The plan was sound. Simple enough to execute under stress but with contingencies built in for when things inevitably went wrong. I'd seen worse during the Clone Wars and those operations had succeeded more often than not.
"Questions?" Hera asked.
Tann raised a hand. "What about automated defenses? Surveillance droids, turrets?"
"Zett handles those." Hera's confidence in my abilities was either genuine or an excellent performance. "Any other concerns?"
Silence. These people had done this before, knew what they were signing up for. The fear was there, visible in tight expressions and nervous fidgeting, but controlled. Channeled into preparation rather than paralysis.

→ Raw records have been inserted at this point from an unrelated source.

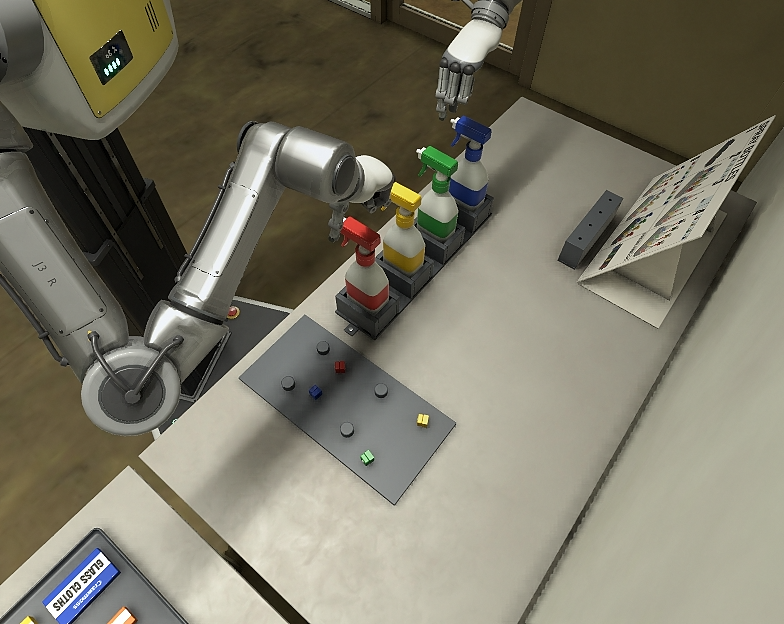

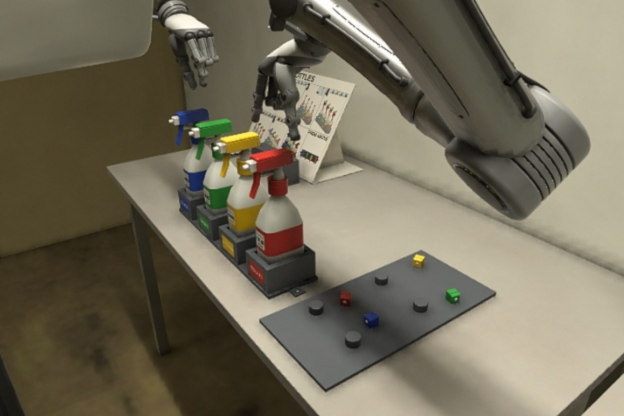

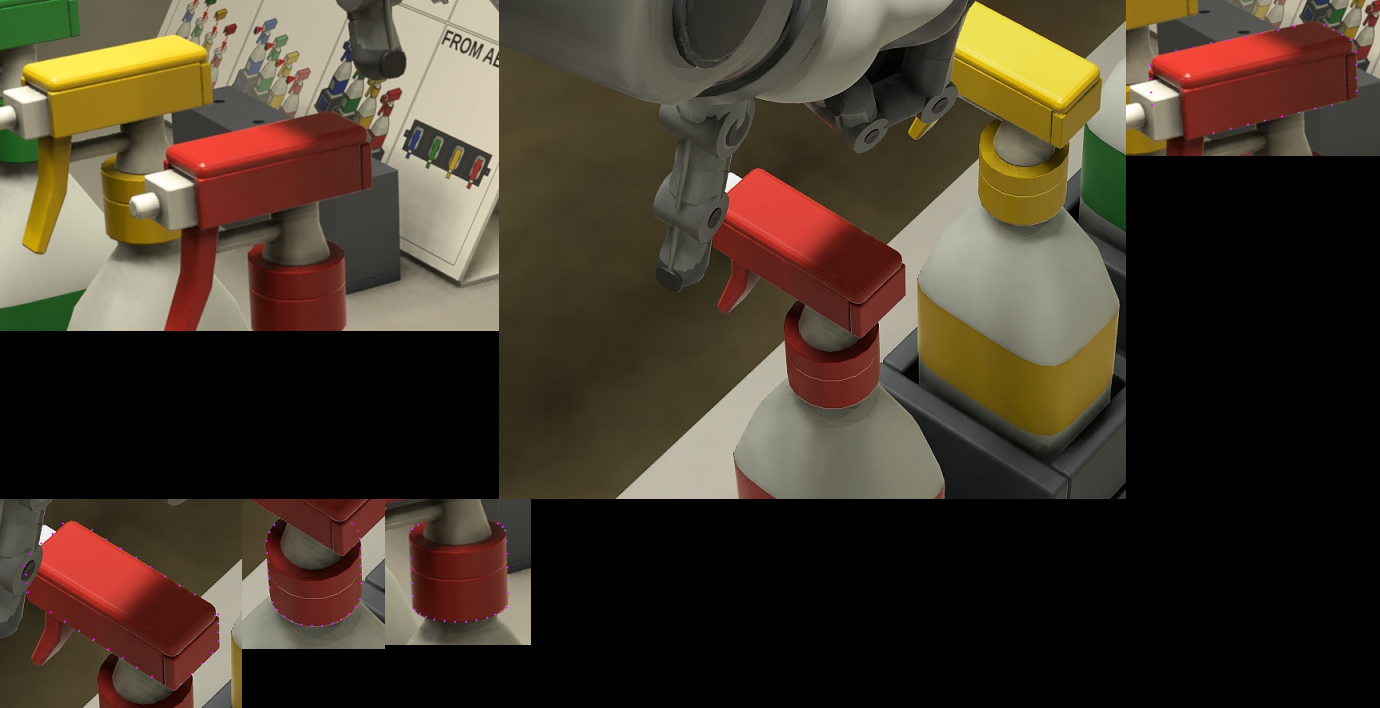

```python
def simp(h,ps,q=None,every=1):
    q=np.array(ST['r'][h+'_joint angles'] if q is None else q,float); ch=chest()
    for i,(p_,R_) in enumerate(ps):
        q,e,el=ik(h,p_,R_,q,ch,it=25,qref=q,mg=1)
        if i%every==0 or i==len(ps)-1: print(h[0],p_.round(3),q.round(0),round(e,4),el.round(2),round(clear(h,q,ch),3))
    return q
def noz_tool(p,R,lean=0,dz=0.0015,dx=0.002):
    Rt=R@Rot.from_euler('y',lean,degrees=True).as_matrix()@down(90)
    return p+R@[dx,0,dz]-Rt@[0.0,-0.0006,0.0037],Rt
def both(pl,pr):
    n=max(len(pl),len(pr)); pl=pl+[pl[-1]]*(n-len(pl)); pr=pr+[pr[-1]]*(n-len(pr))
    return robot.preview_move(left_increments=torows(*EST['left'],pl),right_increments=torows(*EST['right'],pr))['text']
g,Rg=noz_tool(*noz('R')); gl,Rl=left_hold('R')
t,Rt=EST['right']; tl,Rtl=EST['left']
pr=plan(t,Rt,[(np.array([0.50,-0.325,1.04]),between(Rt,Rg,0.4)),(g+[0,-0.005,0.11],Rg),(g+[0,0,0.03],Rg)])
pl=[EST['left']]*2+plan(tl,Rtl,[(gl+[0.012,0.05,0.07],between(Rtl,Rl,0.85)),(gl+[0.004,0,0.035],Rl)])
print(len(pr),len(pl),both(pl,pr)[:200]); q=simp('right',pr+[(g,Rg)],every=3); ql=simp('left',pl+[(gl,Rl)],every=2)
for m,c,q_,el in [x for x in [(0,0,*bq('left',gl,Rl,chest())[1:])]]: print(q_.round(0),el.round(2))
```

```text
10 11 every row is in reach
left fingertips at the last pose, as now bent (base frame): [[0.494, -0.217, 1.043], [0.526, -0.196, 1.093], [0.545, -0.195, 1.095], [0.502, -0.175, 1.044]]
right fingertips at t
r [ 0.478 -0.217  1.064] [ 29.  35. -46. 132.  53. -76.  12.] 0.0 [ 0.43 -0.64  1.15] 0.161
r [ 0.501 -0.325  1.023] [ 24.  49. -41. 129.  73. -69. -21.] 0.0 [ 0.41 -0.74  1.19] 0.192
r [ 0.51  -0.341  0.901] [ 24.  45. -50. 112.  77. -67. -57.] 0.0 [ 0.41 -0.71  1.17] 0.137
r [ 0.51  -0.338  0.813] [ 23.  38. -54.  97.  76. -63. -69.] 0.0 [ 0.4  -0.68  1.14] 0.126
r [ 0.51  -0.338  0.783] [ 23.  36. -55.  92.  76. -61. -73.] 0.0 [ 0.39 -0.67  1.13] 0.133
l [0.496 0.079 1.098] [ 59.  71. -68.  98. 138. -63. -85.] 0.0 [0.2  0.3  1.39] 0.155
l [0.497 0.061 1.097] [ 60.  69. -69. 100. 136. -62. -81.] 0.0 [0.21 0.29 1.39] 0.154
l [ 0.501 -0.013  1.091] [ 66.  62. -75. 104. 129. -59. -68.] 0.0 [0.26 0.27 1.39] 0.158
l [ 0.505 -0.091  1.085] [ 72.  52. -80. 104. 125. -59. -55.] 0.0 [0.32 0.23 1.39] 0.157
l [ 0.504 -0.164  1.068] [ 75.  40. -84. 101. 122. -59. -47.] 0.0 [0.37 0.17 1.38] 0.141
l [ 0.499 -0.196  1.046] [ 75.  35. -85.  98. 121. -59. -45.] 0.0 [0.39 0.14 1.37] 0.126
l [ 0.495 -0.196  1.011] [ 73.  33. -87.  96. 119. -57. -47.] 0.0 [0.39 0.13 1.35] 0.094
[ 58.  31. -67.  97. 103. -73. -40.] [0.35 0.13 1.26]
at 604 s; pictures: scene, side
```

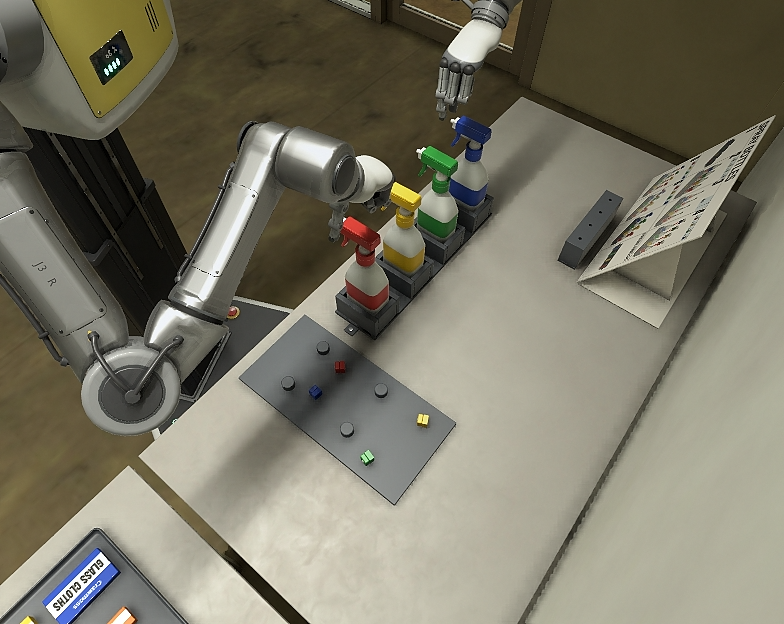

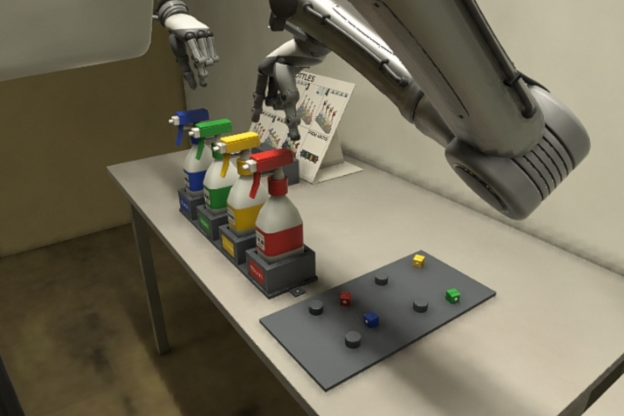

"Move out in ten minutes," Hera said. "And be careful. These are our people we're saving. Let's make sure we all come home to celebrate."
The team dispersed to final preparations. I checked my equipment one last time, felt the weight of my lightsaber on my belt and the responsibility settling across my shoulders.
Numa appeared beside me. "Ready?"
"As I'll ever be."
"Good answer." She handed me a commlink. "Stay on channel three. If things go wrong, we adapt. Don't try to be a hero."
I almost laughed at the irony. Heroism was what the Jedi had been built on, the foundation of everything I'd been trained to value. But Numa wasn't wrong. Heroics got people killed.
The strike team assembled near the camp's eastern edge where speeders waited in the darkness. We mounted up in silence and headed into the night, toward an Imperial depot and whatever waited there.